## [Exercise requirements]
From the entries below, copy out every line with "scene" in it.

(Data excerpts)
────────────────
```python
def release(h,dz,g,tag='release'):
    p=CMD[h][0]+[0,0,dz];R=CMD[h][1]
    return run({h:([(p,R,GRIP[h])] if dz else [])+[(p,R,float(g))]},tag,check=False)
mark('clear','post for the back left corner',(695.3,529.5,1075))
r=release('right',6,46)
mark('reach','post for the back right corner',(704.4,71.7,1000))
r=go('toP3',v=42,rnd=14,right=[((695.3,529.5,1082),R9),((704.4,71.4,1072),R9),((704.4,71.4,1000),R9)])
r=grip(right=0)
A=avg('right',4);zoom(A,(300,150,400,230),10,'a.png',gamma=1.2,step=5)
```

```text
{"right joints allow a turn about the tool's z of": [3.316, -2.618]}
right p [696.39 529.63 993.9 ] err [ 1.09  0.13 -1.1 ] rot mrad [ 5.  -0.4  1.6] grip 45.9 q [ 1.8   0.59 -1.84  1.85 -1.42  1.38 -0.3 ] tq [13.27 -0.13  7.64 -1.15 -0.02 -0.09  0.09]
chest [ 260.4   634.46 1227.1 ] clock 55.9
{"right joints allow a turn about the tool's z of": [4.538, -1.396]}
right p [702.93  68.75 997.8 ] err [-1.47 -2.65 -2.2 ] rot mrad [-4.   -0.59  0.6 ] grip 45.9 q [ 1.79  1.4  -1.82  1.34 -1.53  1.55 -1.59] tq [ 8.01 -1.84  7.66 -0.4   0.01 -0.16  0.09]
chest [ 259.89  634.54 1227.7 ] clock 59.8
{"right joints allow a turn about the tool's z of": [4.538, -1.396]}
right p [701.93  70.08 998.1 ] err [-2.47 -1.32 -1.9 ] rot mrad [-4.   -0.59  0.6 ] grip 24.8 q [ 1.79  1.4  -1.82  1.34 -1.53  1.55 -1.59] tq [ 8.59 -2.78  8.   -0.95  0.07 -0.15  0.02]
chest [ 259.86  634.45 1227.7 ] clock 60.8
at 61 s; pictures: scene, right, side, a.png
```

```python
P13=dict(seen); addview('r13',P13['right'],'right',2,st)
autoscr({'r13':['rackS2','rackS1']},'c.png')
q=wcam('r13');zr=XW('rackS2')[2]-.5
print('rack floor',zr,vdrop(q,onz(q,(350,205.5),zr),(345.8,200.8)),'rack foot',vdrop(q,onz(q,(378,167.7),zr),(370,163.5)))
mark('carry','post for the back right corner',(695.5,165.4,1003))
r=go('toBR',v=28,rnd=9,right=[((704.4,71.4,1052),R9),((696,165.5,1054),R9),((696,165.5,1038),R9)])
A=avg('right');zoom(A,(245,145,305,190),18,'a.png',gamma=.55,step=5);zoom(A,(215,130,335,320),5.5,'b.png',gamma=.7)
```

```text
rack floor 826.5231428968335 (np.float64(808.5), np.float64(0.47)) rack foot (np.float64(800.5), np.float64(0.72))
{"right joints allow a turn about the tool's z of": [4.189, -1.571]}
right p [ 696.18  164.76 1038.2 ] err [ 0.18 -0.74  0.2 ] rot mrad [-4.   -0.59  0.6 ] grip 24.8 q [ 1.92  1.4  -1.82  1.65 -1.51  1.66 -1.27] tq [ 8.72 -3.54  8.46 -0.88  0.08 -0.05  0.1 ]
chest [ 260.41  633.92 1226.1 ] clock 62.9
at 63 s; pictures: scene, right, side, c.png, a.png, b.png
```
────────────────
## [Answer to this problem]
at 61 s; pictures: scene, right, side, a.png
at 63 s; pictures: scene, right, side, c.png, a.png, b.png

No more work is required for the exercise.